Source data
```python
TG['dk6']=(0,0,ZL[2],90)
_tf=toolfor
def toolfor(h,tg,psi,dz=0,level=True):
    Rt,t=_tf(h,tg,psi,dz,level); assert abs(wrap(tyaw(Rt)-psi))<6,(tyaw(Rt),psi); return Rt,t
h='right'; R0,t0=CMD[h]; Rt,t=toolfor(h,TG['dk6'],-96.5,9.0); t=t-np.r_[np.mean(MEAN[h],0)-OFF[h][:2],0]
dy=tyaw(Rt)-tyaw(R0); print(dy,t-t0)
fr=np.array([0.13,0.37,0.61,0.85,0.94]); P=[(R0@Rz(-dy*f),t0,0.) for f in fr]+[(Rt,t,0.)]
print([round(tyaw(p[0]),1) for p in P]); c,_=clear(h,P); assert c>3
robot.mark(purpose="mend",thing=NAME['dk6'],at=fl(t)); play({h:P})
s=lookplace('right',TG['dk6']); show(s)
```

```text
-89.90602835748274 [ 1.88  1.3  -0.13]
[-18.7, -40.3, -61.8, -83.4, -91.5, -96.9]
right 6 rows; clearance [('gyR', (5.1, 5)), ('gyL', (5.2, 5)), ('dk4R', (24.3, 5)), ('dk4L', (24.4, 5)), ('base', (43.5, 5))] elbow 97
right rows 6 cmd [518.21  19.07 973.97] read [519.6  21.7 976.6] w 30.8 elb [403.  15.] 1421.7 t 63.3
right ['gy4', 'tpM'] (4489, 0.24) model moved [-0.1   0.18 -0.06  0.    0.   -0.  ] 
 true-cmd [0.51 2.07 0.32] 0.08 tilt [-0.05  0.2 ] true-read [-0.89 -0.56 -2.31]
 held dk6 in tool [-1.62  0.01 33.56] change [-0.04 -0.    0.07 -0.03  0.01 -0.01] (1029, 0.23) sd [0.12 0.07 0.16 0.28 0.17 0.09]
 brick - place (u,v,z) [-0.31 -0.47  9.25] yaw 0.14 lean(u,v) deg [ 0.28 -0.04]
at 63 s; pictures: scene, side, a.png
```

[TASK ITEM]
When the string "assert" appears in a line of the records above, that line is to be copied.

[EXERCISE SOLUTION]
    Rt,t=_tf(h,tg,psi,dz,level); assert abs(wrap(tyaw(Rt)-psi))<6,(tyaw(Rt),psi); return Rt,t
print([round(tyaw(p[0]),1) for p in P]); c,_=clear(h,P); assert c>3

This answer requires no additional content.